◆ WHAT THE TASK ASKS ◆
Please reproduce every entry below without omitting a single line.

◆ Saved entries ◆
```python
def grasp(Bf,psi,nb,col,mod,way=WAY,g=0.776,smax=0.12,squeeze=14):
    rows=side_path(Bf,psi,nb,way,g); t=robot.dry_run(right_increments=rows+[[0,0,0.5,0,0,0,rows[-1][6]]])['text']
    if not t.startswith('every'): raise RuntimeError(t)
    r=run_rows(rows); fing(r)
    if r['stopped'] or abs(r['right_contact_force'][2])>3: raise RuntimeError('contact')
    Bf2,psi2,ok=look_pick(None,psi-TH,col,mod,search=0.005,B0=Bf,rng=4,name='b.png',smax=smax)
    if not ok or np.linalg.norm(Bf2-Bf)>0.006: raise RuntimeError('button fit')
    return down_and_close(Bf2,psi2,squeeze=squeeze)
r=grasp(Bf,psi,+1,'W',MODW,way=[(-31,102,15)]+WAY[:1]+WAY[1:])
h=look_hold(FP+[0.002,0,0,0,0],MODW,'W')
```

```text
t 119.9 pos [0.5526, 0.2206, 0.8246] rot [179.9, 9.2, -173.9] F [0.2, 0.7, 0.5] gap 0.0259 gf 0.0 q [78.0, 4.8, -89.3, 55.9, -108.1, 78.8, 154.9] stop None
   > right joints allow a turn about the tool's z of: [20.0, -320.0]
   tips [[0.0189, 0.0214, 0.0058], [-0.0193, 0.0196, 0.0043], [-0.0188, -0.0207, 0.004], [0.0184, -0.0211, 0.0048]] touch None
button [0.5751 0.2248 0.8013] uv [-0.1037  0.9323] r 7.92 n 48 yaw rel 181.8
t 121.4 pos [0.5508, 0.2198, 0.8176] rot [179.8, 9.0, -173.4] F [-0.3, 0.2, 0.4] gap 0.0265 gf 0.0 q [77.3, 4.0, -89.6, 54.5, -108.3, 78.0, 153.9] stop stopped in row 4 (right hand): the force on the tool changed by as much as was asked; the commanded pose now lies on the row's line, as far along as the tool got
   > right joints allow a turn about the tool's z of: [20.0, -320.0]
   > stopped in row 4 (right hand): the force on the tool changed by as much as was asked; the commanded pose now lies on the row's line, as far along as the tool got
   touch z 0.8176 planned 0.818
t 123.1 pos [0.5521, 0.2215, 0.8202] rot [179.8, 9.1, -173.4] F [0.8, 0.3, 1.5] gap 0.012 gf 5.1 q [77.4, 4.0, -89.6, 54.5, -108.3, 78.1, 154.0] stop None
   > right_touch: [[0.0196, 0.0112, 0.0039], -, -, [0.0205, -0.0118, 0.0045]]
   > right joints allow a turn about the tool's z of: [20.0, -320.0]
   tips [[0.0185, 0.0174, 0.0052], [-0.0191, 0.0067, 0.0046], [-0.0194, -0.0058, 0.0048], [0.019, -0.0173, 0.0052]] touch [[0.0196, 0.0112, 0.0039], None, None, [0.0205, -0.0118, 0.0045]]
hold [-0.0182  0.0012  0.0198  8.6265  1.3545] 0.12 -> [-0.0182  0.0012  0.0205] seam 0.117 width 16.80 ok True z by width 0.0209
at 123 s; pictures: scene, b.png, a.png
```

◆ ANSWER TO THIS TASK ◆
```python
def grasp(Bf,psi,nb,col,mod,way=WAY,g=0.776,smax=0.12,squeeze=14):
    rows=side_path(Bf,psi,nb,way,g); t=robot.dry_run(right_increments=rows+[[0,0,0.5,0,0,0,rows[-1][6]]])['text']
    if not t.startswith('every'): raise RuntimeError(t)
    r=run_rows(rows); fing(r)
    if r['stopped'] or abs(r['right_contact_force'][2])>3: raise RuntimeError('contact')
    Bf2,psi2,ok=look_pick(None,psi-TH,col,mod,search=0.005,B0=Bf,rng=4,name='b.png',smax=smax)
    if not ok or np.linalg.norm(Bf2-Bf)>0.006: raise RuntimeError('button fit')
    return down_and_close(Bf2,psi2,squeeze=squeeze)
r=grasp(Bf,psi,+1,'W',MODW,way=[(-31,102,15)]+WAY[:1]+WAY[1:])
h=look_hold(FP+[0.002,0,0,0,0],MODW,'W')
```

```text
t 119.9 pos [0.5526, 0.2206, 0.8246] rot [179.9, 9.2, -173.9] F [0.2, 0.7, 0.5] gap 0.0259 gf 0.0 q [78.0, 4.8, -89.3, 55.9, -108.1, 78.8, 154.9] stop None
   > right joints allow a turn about the tool's z of: [20.0, -320.0]
   tips [[0.0189, 0.0214, 0.0058], [-0.0193, 0.0196, 0.0043], [-0.0188, -0.0207, 0.004], [0.0184, -0.0211, 0.0048]] touch None
button [0.5751 0.2248 0.8013] uv [-0.1037  0.9323] r 7.92 n 48 yaw rel 181.8
t 121.4 pos [0.5508, 0.2198, 0.8176] rot [179.8, 9.0, -173.4] F [-0.3, 0.2, 0.4] gap 0.0265 gf 0.0 q [77.3, 4.0, -89.6, 54.5, -108.3, 78.0, 153.9] stop stopped in row 4 (right hand): the force on the tool changed by as much as was asked; the commanded pose now lies on the row's line, as far along as the tool got
   > right joints allow a turn about the tool's z of: [20.0, -320.0]
   > stopped in row 4 (right hand): the force on the tool changed by as much as was asked; the commanded pose now lies on the row's line, as far along as the tool got
   touch z 0.8176 planned 0.818
t 123.1 pos [0.5521, 0.2215, 0.8202] rot [179.8, 9.1, -173.4] F [0.8, 0.3, 1.5] gap 0.012 gf 5.1 q [77.4, 4.0, -89.6, 54.5, -108.3, 78.1, 154.0] stop None
   > right_touch: [[0.0196, 0.0112, 0.0039], -, -, [0.0205, -0.0118, 0.0045]]
   > right joints allow a turn about the tool's z of: [20.0, -320.0]
   tips [[0.0185, 0.0174, 0.0052], [-0.0191, 0.0067, 0.0046], [-0.0194, -0.0058, 0.0048], [0.019, -0.0173, 0.0052]] touch [[0.0196, 0.0112, 0.0039], None, None, [0.0205, -0.0118, 0.0045]]
hold [-0.0182  0.0012  0.0198  8.6265  1.3545] 0.12 -> [-0.0182  0.0012  0.0205] seam 0.117 width 16.80 ok True z by width 0.0209
at 123 s; pictures: scene, b.png, a.png
```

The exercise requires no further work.